Recessive Genes

Genes are the basic units of heredity that determine our phenotype, i.e. all external and internal characteristics of the body. Genes can be in different states, and depending on this, they can manifest themselves differently.

One such condition is a recessive gene condition. Genes that manifest themselves in the phenotype only when they are present on both homologous chromosomes, i.e. are in a homozygous state (in a “double dose”) and are classified as recessive genes.

Thus, if the gene is in a heterozygous state, i.e. only on one homologous chromosome, it does not manifest itself in the phenotype. This happens because another allele, which may be in a dominant state, hides its expression.

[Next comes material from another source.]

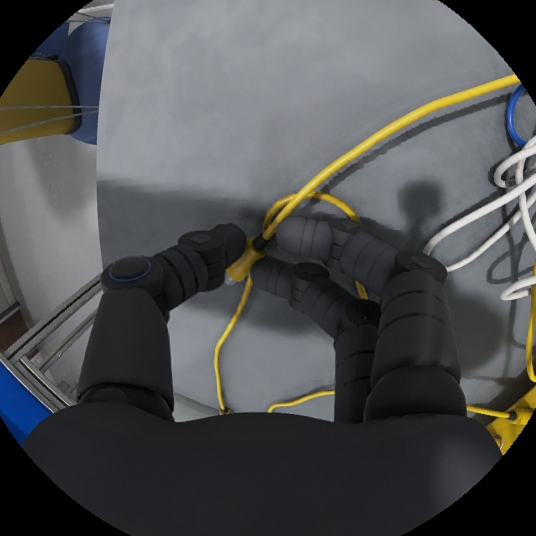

Recessive genes can cause hereditary diseases such as cystic fibrosis, albinism, beta thalassemia and others. For example, cystic fibrosis is a genetic disease that causes dysfunction of the exocrine glands, such as the sweat glands and salivary glands. Each parent passes on one copy of the inherited gene to the child. If both parents pass on a recessive allele of a gene, then the child will be homozygous for that gene and will exhibit the disease.

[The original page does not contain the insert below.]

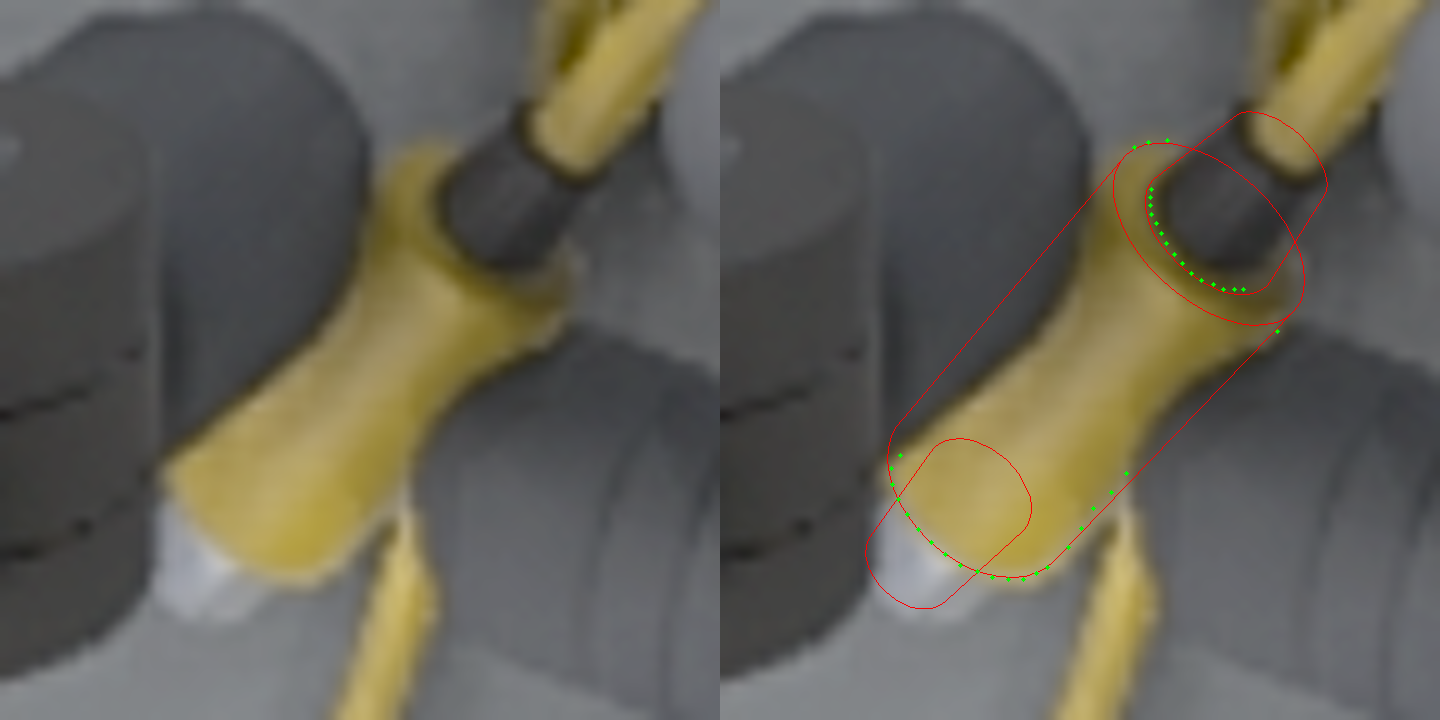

Also, recessive genes can be important in evolution. For example, if a recessive gene encodes a beneficial property, then it can persist in the genetic pool of a population without manifesting itself in the phenotype. This may cause the favorable alleles to become more common after a few generations.

In conclusion, recessive genes are an important part of our heredity that can influence our phenotype and health. They may cause hereditary diseases, but may also play a role in evolution. Understanding how recessive genes work is of great importance for genetic and medical research and can help develop new approaches to treating diseases.